Duas testemunhas do acidente que vitimou fatalmente o jogador português Diogo Jota, do Liverpool, e seu irmão André Silva, contestaram publicamente a versão oficial divulgada pela Guarda Civil da Espanha. Segundo o laudo preliminar das autoridades, o acidente teria sido causado por “possível velocidade excessiva” durante uma ultrapassagem na rodovia A-52, na altura da cidade de Palacios de Sanabria, e pelo estouro de um pneu, o que levou o veículo a sair da pista e explodir.
Entretanto, o caminhoneiro português José Azevedo, que afirma ter presenciado o momento do acidente, garante que o carro em que os irmãos estavam trafegava de forma segura. Em depoimento ao jornal Correio da Manhã, Azevedo afirmou que os jovens estavam dirigindo “com muita calma” e negou qualquer indício de velocidade incompatível com a via. Ele disse ter filmado o veículo momentos antes da tragédia e parou para tentar prestar socorro às vítimas.

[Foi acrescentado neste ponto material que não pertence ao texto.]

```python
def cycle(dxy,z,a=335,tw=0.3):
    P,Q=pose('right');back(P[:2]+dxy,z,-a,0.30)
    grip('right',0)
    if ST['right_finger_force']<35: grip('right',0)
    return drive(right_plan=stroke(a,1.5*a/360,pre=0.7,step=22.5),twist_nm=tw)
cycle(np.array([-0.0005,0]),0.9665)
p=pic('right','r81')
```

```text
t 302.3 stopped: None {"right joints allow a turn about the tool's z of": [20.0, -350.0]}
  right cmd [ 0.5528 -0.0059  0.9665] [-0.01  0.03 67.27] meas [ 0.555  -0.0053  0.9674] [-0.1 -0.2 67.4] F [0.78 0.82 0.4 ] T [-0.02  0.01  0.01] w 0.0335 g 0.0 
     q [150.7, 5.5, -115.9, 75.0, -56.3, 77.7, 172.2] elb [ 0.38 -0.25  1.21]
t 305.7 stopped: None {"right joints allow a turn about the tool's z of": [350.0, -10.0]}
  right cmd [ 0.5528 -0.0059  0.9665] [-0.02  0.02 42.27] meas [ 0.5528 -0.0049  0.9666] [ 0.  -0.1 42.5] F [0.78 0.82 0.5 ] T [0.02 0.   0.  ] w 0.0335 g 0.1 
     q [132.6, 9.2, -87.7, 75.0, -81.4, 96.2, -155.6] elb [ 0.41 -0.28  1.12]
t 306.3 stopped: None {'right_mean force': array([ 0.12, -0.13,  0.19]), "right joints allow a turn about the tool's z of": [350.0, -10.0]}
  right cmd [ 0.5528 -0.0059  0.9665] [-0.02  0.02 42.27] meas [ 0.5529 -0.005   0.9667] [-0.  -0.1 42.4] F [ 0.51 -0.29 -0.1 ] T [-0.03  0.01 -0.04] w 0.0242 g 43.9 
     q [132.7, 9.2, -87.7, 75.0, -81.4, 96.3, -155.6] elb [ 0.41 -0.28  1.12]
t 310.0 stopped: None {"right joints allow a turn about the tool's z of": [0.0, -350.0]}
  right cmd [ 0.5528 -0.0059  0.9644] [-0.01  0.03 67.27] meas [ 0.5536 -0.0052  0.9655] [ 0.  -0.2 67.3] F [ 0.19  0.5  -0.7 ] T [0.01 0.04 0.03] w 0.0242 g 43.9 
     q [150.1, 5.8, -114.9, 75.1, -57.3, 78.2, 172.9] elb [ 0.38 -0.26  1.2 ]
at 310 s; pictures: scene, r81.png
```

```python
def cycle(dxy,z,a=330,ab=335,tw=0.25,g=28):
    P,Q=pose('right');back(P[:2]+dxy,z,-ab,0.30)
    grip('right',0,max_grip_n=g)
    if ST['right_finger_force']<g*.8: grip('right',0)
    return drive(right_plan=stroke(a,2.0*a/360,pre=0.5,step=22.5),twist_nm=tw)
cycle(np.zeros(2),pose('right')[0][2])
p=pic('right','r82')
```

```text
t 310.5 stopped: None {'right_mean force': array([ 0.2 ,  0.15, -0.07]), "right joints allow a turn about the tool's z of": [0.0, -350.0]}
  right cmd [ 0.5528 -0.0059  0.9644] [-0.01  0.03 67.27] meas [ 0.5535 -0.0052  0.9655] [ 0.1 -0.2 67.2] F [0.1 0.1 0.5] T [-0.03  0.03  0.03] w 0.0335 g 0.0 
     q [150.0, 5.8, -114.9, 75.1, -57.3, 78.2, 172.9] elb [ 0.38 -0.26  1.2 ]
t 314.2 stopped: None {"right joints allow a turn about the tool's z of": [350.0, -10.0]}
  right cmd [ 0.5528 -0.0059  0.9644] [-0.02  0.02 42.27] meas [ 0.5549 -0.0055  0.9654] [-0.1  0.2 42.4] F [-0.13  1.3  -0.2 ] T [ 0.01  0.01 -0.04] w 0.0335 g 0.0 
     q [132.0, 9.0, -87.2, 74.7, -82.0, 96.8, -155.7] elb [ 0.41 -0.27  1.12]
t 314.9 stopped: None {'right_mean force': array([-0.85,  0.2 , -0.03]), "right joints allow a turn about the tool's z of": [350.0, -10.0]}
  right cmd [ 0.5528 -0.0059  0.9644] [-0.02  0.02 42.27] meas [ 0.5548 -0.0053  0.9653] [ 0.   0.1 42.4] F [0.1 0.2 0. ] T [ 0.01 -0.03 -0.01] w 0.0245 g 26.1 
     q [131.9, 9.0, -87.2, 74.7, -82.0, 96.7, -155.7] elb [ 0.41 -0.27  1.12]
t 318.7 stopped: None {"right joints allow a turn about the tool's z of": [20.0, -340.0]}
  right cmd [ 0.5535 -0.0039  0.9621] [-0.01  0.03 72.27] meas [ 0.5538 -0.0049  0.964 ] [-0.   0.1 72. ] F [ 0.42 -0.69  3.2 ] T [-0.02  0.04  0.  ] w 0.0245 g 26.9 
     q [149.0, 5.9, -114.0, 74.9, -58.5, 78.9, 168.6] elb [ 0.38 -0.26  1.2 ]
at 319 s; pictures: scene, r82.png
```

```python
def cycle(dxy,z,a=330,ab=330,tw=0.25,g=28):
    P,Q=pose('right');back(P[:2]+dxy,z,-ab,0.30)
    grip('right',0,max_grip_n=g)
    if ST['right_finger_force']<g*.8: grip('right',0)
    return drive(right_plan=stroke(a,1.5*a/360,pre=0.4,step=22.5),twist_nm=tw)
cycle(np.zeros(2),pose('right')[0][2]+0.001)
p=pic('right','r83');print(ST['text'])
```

“A família tem a minha palavra de que eles não estavam em alta velocidade. Eu pude ver a marca e a cor do carro quando passaram por mim. Eles estavam dirigindo com muita calma. Eu conheço bem aquela estrada, passo ali todos os dias de segunda a sábado, e já vi coisas realmente perigosas. Esse não foi o caso”, relatou Azevedo.
Um segundo caminhoneiro, amigo de Azevedo, também testemunhou o acidente e corroborou a versão de que os atletas conduziam o veículo em velocidade normal. As declarações dos dois contradizem diretamente a narrativa oficial, que associa o acidente a uma combinação de imprudência e falha mecânica.
Diogo Jota e André Silva seguiam viagem com destino a Santander, no norte da Espanha, de onde partiriam para Portsmouth, no Reino Unido. A escolha por viajar de carro foi motivada por recomendações médicas. O jogador havia sido submetido recentemente a uma cirurgia pulmonar e foi orientado a evitar viagens de avião devido ao risco representado pela variação de pressão atmosférica durante o voo, o que poderia comprometer sua recuperação.
O caso segue sob investigação, e a divergência entre os testemunhos e o laudo inicial pode levar a uma reavaliação das causas do acidente pelas autoridades espanholas.